Dans le village, vendredi matin, une petite troupe finit par attirer l’attention. Ils ont des piercings, des boucles, des casquettes, des capuches, des dreadlocks pour certains… Au fond, ils ne sont pas bien différents des touristes, mais on voit bien derrière les masques d’indifférence qu’ils sont surveillés du coin de l’œil. Dans leurs mains, de petits tracts pour les commerçants qui les reçoivent sans hostilité affichée mais sans grand succès : sur la place de l’église, aucun magasin ne le mettra en vitrine, les affaires sont les affaires. Sur le document non signé, rien d’autre qu’un très sobre appel à participer samedi matin à une « marche blanche et silencieuse » en hommage à Thomas et Margaux. Car oui, ce sont eux, les « routards » ou les « teufeurs », comme les appellent les gens du cru, des saisonniers comme les autres, en fait, sauf qu’ils vivent dans des camions plus ou moins bien aménagés… Ils sont une quinzaine, là, ce sont les amis des deux jeunes décédés il y a quelques jours.

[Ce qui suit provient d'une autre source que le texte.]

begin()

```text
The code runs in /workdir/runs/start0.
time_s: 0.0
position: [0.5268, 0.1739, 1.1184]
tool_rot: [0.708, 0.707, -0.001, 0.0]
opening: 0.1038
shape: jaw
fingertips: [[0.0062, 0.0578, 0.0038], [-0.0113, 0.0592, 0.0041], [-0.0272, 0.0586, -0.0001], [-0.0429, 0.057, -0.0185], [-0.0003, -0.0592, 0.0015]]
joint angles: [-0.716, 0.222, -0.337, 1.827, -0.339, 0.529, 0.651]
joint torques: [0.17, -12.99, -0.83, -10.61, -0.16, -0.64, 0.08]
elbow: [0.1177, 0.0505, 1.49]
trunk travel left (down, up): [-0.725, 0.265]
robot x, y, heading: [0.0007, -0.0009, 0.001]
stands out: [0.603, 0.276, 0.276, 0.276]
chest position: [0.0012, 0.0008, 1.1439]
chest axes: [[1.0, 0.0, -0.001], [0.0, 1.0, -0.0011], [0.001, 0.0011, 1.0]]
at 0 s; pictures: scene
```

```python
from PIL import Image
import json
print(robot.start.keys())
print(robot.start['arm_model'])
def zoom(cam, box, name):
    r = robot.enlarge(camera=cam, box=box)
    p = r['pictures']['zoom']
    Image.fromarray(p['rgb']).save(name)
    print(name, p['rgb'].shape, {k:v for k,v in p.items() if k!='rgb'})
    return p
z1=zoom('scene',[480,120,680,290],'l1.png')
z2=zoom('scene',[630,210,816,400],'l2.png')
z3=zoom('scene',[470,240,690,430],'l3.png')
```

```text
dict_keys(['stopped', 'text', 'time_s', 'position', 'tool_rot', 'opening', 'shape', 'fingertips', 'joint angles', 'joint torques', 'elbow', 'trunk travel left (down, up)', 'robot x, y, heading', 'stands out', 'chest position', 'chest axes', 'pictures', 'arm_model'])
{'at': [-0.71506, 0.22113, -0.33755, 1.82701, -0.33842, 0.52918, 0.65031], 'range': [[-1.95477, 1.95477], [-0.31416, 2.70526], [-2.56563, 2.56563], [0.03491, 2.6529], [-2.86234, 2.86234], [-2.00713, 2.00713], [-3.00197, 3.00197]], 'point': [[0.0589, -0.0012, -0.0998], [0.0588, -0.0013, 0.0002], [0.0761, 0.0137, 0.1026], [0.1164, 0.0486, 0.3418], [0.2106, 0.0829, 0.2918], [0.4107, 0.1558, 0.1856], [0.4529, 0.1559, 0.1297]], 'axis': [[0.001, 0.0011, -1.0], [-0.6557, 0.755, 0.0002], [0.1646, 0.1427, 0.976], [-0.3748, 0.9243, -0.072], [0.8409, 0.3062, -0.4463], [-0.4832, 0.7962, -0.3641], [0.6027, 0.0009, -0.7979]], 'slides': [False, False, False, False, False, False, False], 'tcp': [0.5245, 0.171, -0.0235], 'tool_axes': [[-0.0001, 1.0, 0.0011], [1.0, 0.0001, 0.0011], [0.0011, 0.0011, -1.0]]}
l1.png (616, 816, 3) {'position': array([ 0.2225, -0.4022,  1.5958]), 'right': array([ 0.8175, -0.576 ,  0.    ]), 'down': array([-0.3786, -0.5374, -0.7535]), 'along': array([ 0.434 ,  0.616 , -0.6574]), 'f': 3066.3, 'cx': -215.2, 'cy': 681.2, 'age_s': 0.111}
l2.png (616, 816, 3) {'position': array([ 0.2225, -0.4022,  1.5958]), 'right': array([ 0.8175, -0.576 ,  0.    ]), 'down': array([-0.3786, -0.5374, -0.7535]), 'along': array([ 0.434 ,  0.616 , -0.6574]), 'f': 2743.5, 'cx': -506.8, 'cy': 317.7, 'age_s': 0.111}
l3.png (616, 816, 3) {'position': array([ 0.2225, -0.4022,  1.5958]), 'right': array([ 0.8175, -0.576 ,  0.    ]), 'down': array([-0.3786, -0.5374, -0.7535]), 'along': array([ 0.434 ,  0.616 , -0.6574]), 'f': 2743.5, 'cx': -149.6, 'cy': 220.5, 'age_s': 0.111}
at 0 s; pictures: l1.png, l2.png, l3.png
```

Sur le moment, ces invisibles des stations, petites mains précaires du tourisme saisonnier, n’ont pas trop envie de raconter. « On a eu l’autorisation de faire notre marche, ce n’est pas l’heure de revenir sur ce qui s’est passé, même si c’est sûr qu’on a des choses à dire », s’excuse Skippy qui s’improvise porte-parole.
"Aucun d’entre nous ne voulait de cette impasse glaciale"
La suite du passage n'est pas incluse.